Natural killer cells, famous for their prowess at wiping out cancer and virus-infected cells, are not always effective, particularly when it comes to fighting tumors. Now, research in mice points to a possible reason: when NK cells “bite off” part of cancer cells’ membranes, they can ingest a serving of protein that renders them useless.
NK cells, also known as large granular lymphocytes, engage tumor cells in a process called trogocytosis, which involves stealing part of their target’s membrane and integrating it into their own. The new study, published today (April 13) in Science Advances, shows in mice with leukemia that this nibble sometimes comes with a side of PD-1, a protein that inhibits NK cell activity, allowing the cancer cell to escape.
When an immune cell such as an NK cell or a T cell encounters PD-1 on the surface of a cancer cell, its activity is subdued. PD-1 is thus a common target of cancer immunotherapies, which aim to rev up the body’s own defenses against the disease.

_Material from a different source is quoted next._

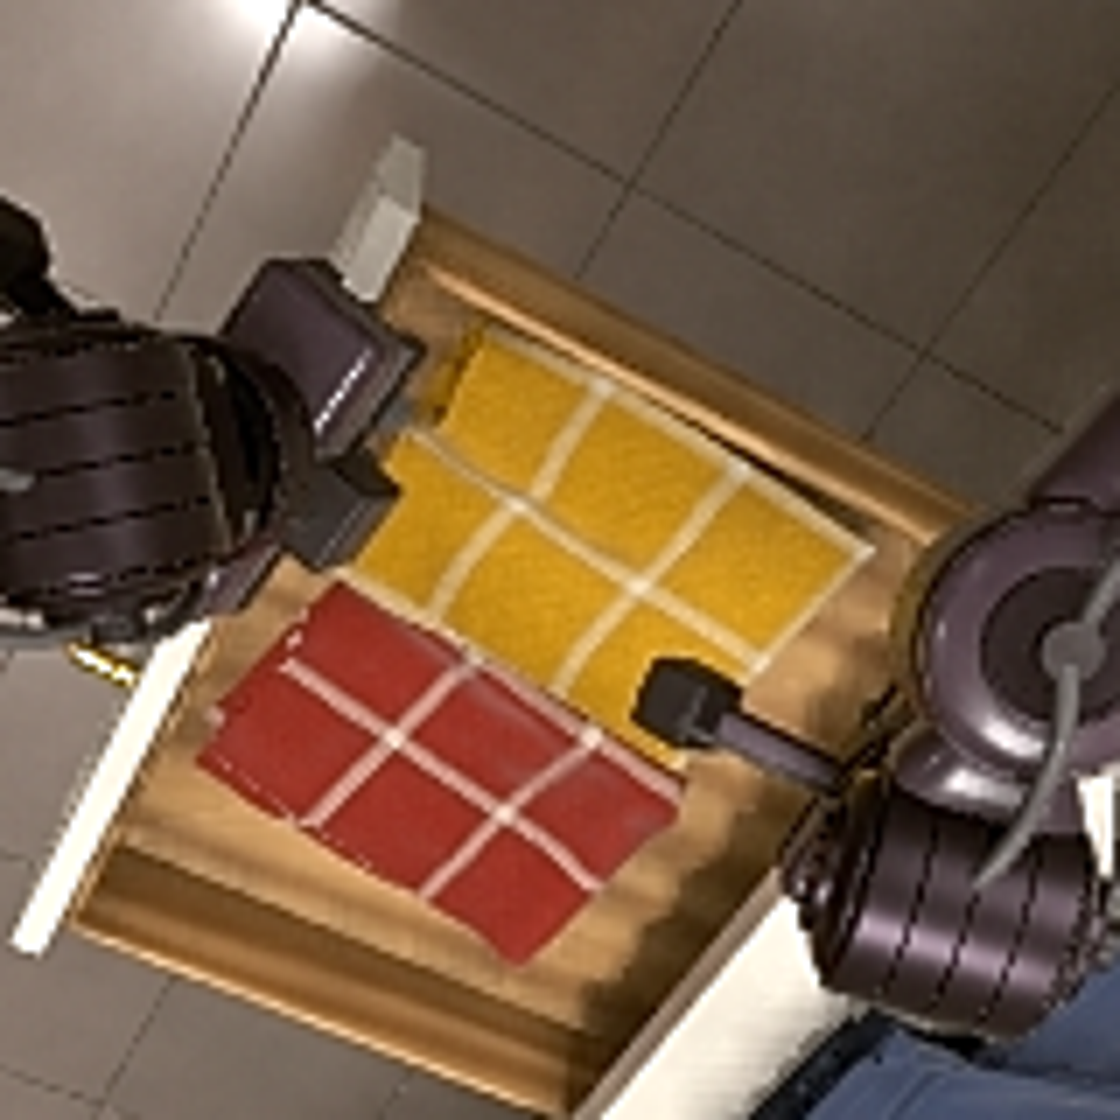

Study coauthor Michele Ardolino, a cancer immunologist at the Ottawa Hospital Research Institute and the University of Ottawa, explains that the findings resolve a mystery in the existing literature on PD-1 and cancer. Prior to the new paper, some recent studies found small amounts of PD-1 on the surface of NK cells, suggesting that perhaps the NK cells were producing PD-1 on their own, but others found none. “When you see protein on the surface of a cell, you’re inclined to predict it would produce it,” Ardolino tells The Scientist. “Any scientist would tell you that they would think that’s the way it would work.”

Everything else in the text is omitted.